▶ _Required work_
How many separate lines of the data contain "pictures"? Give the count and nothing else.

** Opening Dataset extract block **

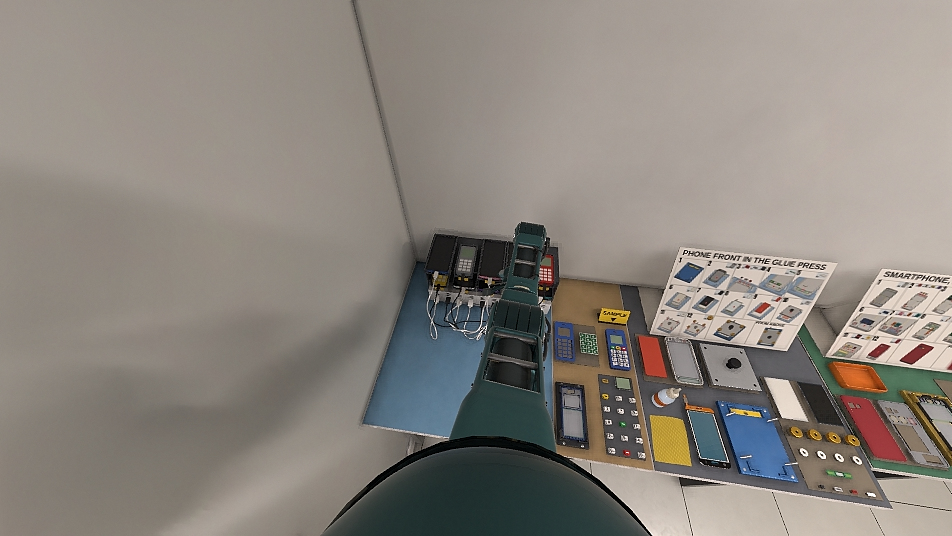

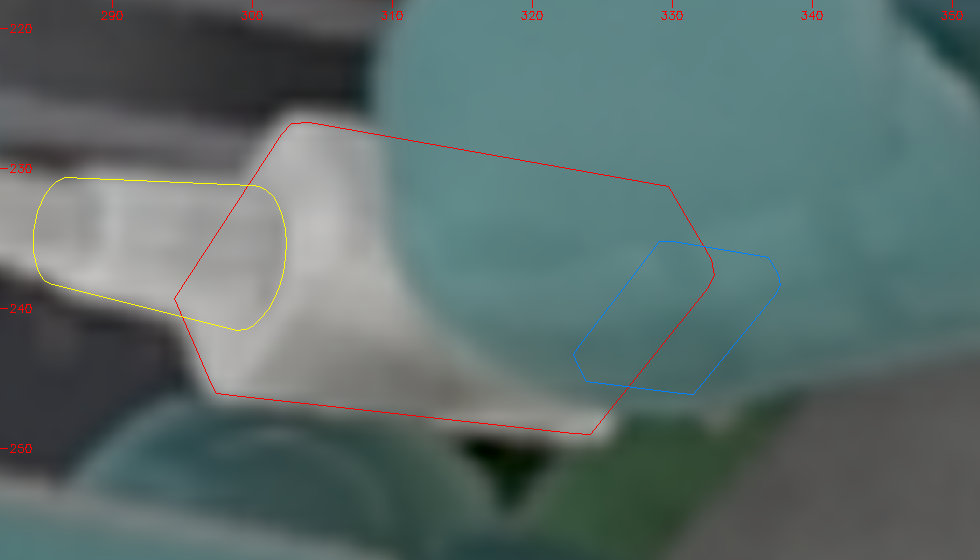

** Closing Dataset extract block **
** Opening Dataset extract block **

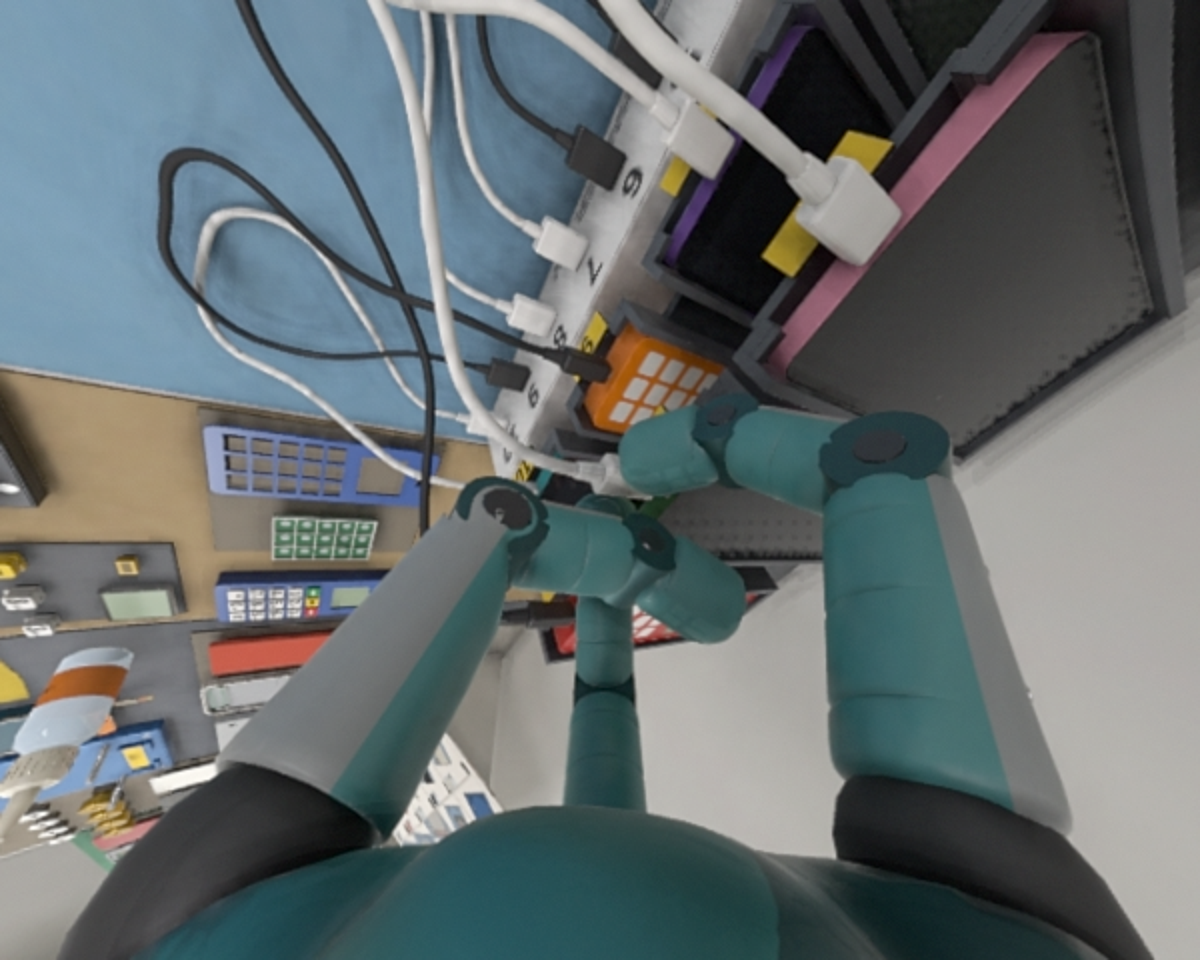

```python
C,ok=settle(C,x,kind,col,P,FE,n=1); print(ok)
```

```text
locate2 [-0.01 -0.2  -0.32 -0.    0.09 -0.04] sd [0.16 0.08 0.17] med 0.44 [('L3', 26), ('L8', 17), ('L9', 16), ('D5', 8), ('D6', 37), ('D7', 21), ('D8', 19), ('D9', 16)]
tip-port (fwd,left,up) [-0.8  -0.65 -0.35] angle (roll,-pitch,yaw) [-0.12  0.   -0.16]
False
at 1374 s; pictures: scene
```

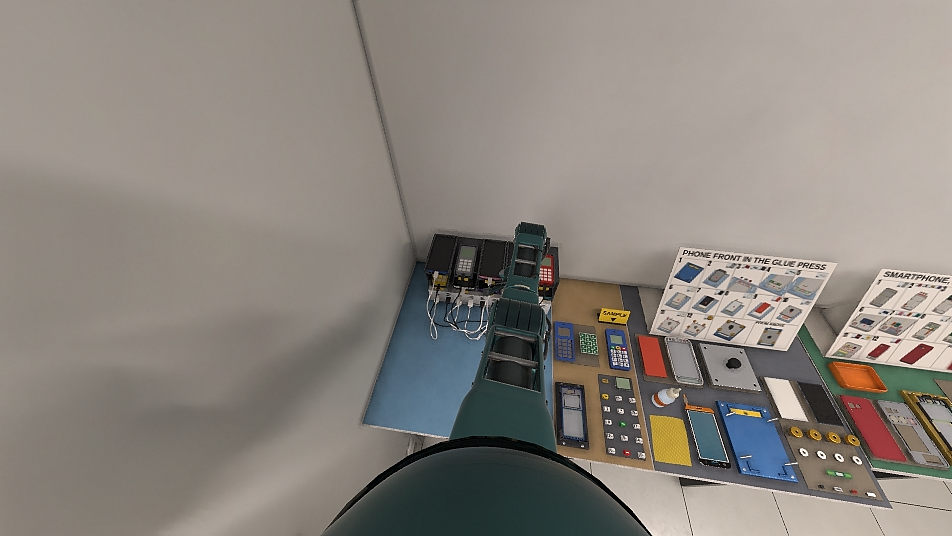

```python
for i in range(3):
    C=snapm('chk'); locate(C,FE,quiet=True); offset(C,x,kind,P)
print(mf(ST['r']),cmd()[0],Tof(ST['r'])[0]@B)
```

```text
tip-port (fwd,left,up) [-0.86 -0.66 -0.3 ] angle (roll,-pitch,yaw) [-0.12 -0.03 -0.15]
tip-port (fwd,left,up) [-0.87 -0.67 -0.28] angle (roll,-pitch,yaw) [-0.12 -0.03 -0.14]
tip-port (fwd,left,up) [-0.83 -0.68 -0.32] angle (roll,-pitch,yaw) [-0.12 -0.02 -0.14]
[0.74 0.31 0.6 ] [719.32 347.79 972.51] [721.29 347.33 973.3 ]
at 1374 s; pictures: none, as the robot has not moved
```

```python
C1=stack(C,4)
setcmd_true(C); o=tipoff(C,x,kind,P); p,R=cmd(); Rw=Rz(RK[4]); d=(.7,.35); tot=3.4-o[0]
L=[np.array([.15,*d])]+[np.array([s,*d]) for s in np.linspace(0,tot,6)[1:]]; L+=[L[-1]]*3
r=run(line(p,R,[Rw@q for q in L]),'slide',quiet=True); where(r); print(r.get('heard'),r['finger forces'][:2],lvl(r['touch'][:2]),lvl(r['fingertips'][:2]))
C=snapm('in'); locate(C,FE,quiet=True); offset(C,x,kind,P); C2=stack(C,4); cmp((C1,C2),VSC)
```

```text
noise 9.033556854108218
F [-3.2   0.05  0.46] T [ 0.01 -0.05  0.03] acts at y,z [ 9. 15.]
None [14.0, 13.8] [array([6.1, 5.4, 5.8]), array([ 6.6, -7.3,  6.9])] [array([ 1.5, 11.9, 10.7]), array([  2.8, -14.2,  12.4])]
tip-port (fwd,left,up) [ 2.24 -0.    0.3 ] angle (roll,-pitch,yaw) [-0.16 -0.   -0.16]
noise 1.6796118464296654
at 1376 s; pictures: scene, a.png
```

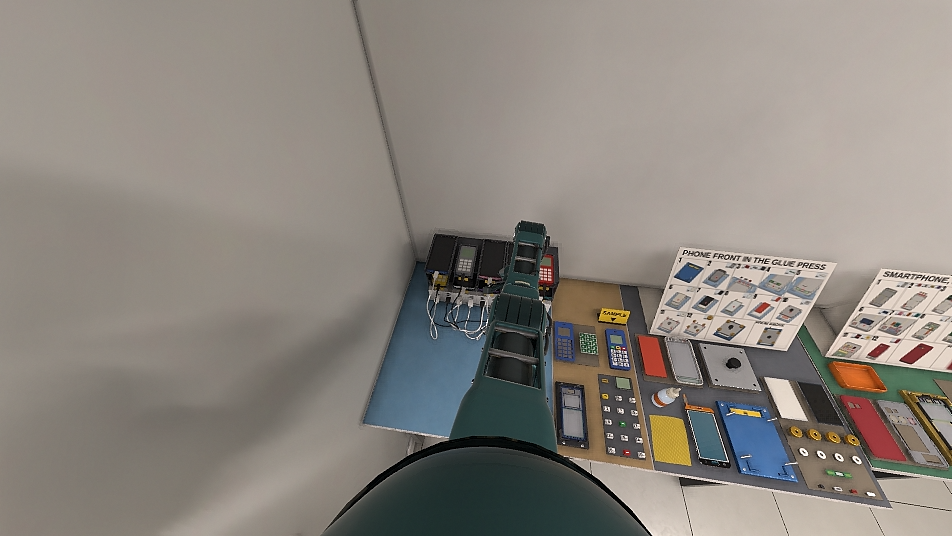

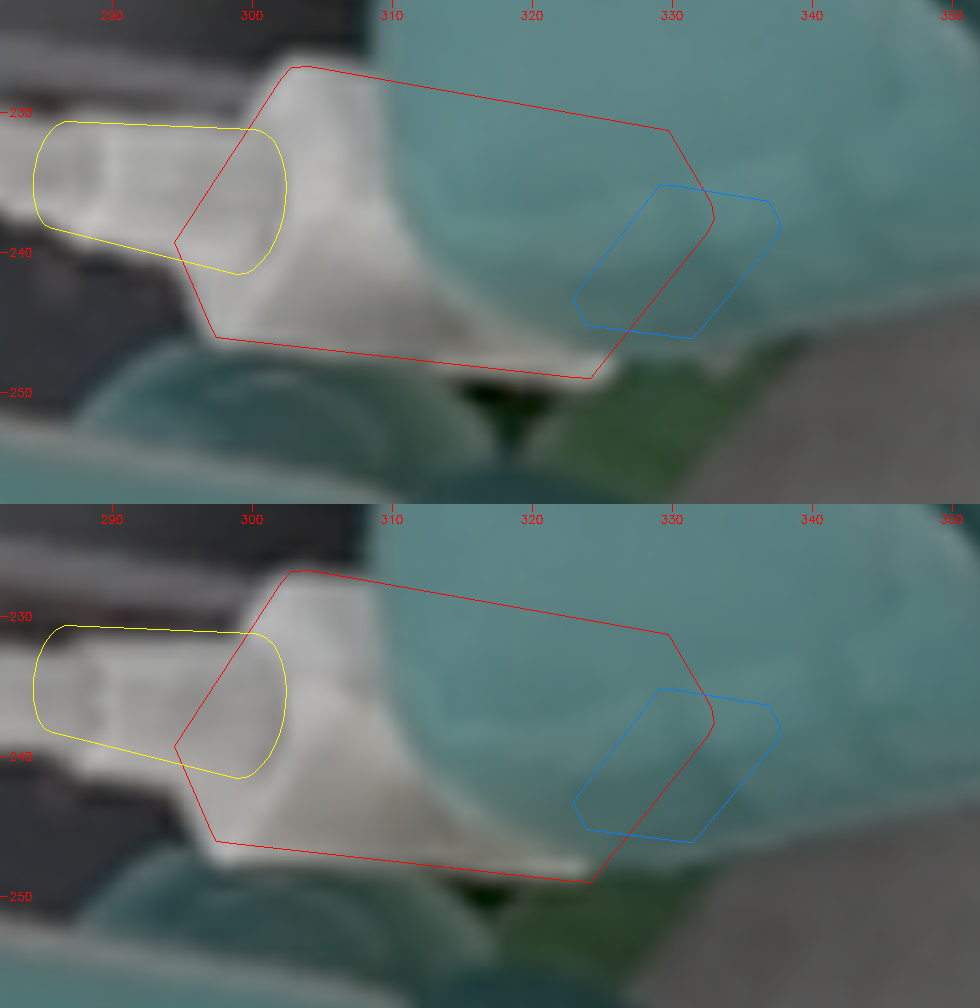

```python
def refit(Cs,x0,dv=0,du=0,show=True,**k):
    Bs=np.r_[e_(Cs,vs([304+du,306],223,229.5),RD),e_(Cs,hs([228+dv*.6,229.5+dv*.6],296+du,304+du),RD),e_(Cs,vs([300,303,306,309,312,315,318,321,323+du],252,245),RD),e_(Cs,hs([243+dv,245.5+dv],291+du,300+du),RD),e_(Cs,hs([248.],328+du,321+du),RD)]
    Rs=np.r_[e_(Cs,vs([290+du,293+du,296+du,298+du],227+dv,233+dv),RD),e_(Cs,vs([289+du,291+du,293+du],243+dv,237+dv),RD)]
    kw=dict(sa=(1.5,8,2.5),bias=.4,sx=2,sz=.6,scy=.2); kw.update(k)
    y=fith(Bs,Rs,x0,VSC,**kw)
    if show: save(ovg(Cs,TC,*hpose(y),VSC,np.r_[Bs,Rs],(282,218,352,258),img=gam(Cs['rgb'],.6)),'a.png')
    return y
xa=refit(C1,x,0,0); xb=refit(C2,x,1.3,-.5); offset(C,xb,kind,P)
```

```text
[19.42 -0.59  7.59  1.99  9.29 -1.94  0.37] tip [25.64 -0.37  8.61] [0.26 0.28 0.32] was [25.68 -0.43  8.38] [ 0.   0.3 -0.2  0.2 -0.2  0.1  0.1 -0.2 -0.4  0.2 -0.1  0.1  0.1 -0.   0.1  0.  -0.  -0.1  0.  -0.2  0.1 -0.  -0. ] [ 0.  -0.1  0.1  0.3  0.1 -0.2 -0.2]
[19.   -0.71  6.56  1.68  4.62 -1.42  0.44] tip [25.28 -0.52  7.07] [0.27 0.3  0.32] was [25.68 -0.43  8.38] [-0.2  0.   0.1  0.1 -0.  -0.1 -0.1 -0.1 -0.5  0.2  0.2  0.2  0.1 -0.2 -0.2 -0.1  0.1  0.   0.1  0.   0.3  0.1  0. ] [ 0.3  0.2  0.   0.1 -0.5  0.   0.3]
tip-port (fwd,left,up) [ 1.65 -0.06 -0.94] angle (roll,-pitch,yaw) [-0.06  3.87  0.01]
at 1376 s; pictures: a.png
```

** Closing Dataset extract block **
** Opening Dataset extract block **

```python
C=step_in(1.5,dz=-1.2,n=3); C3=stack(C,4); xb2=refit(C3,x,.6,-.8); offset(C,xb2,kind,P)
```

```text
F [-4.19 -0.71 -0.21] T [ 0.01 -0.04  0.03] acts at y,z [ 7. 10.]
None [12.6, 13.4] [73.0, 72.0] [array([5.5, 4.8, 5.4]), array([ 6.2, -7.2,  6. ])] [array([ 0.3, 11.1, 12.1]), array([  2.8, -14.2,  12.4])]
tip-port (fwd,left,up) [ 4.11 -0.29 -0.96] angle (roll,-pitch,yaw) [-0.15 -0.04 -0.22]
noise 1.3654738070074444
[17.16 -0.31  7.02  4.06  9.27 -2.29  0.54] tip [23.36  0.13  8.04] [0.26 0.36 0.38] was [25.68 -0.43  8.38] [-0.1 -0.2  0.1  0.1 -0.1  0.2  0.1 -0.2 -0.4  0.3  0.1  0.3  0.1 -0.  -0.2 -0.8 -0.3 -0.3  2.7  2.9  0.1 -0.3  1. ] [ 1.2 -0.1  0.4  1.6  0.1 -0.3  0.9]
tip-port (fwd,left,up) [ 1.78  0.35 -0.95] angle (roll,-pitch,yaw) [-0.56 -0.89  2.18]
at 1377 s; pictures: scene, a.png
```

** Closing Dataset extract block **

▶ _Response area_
5